Testigo del tiempo
Los conceptos emitidos en este artículo son de exclusiva responsabilidad de su autor
Por J.C. Malone
Mi más reciente viaje a la República Dominicana fue para ver y compartir con un amigo, hermano de vida, que fue diagnosticado con un cáncer agresivo y metastásico. Con él me enteré de otros enfermos de cáncer.
De pronto, entendí que es difícil encontrar a alguien que no haya sido diagnosticado, que no tenga un pariente diagnosticado o que no conozca a alguien con esa dolencia.
Hay una terapia alternativa, muy popular: la ivermectina, famosa durante el COVID-19, combinada con otro antiparasitario, como mebendazol o fenbendazol. La idea es que la desparasitación limpie el ambiente celular y elimine los mecanismos de alimentación de los parásitos que serían similares los de las células cancerosas.
Esto no significa que el cáncer sea un parásito; sugiere que el cáncer y los parásitos son simbiontes.
Bueno, en la República Dominicana aumenta el precio y escasea la ivermectina, el país padece una pandemia de cáncer peligrosa por ser silenciosa. Desde Nueva York, muchos dominicanos mandan a comprar ivermectina en el país.
Cuando retorné a Nueva York, fui a la tienda donde compro vegetales y frutas, encontré a Aracelis, la cajera mexicana, llorando, salía una inmigrante de Senegal.
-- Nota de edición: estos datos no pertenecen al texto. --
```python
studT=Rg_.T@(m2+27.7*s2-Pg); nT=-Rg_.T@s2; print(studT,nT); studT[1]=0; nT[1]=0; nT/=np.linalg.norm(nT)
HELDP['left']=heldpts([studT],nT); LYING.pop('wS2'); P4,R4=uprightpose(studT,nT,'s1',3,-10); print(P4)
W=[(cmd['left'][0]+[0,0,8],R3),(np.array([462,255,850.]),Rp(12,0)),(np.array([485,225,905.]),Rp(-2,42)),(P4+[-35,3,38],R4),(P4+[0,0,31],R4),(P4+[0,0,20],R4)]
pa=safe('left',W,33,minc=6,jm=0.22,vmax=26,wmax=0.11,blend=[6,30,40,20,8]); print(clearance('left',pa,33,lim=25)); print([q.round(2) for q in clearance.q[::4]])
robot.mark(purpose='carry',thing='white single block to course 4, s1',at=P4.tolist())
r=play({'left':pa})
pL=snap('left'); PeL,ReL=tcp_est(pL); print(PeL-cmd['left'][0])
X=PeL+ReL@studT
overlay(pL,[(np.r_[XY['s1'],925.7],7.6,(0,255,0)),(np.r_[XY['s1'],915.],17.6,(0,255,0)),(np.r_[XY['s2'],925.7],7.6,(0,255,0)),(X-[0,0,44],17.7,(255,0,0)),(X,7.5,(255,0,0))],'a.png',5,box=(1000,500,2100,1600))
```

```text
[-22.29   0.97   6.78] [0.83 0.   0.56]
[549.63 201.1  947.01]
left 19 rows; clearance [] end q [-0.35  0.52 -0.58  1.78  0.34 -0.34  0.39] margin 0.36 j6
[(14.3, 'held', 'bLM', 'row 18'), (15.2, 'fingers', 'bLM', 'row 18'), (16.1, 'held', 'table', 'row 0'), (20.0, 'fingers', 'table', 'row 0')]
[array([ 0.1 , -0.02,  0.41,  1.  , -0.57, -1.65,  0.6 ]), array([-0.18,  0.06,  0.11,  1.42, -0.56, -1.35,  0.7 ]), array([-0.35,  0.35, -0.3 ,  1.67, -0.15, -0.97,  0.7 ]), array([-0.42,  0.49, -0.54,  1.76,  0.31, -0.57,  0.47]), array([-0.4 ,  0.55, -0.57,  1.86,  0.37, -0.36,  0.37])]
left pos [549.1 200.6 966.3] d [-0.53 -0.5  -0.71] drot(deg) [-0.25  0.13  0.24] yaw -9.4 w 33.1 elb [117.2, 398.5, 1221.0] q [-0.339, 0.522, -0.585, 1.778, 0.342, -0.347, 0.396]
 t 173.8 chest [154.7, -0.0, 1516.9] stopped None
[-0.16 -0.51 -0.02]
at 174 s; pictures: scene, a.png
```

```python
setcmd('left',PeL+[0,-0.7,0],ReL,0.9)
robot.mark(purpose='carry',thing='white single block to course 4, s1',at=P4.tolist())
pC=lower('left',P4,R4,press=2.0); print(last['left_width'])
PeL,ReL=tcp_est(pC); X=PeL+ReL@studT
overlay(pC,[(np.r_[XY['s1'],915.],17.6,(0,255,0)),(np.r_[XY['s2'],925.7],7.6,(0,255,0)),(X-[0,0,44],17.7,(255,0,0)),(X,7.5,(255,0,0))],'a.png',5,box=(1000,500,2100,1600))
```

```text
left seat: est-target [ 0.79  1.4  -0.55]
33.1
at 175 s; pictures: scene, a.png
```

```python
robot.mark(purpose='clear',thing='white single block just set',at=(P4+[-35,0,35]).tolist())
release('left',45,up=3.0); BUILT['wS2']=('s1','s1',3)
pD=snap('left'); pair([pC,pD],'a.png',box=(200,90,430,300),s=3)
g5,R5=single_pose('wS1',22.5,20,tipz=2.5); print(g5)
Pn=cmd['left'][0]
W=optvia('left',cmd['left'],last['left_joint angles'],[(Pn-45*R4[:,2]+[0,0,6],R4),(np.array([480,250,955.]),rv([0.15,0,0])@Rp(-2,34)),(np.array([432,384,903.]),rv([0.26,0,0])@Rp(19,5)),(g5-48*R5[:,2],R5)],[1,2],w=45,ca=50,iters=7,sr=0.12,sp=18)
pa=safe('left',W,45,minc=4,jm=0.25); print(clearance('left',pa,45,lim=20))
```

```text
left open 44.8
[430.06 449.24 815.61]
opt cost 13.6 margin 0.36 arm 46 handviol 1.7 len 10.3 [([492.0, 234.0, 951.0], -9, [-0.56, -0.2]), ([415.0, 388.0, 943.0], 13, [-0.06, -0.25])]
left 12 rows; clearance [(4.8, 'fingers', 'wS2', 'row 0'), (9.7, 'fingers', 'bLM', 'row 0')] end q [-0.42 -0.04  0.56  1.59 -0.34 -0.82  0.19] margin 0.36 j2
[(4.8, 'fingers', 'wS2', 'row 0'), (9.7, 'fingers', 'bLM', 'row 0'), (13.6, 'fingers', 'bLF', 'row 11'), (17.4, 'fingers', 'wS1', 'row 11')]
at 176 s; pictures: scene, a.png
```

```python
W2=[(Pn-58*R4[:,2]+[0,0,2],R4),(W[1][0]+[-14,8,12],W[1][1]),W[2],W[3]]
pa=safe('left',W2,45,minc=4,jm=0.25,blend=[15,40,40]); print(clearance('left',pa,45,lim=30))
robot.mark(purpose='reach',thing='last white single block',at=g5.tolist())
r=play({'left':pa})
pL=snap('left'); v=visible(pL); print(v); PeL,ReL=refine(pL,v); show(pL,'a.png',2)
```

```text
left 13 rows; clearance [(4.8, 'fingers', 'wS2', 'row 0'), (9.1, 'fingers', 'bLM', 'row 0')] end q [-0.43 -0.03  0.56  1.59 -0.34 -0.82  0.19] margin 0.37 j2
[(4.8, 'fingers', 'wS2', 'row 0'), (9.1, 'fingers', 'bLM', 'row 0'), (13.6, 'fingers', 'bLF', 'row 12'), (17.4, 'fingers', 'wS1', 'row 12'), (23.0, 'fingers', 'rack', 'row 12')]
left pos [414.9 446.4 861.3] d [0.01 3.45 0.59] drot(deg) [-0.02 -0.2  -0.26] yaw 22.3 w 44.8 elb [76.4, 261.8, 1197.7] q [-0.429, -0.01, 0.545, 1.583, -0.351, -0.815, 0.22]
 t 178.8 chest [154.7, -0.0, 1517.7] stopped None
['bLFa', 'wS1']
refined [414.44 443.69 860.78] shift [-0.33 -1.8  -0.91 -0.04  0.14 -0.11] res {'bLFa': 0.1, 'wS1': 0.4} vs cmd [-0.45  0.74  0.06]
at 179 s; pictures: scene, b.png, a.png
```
Aracelis me contó que una hija adolescente de la señora senegalesa fue diagnosticada con cáncer, y que en su propia familia y círculo social otras habían sido diagnosticadas.
Una mexicana, una senegalesa y un dominicano coinciden en Nueva York y todos tienen a alguien cercano con cáncer. Es una pandemia silenciosa.
La Organización Mundial de la Salud (OMS) informa que 6.6 millones de personas murieron por COVID-19 entre 2020 y 2022, un promedio anual de 2,2 millones.
El cáncer mata silenciosamente a más de 10 millones de personas y nadie dice nada.
Esto aumenta la desconfianza en torno al Covid-19. ¿Por qué los políticos que ayer querían “salvarnos” del Covid-19 no hacen nada para “salvarnos” del cáncer?
Los dueños del tratamiento contra el cáncer mueven entre 250.000 y 280.000 millones anuales, nunca habrá una cura.
Por eso, el cáncer es una pandemia silenciosa, catastrófica.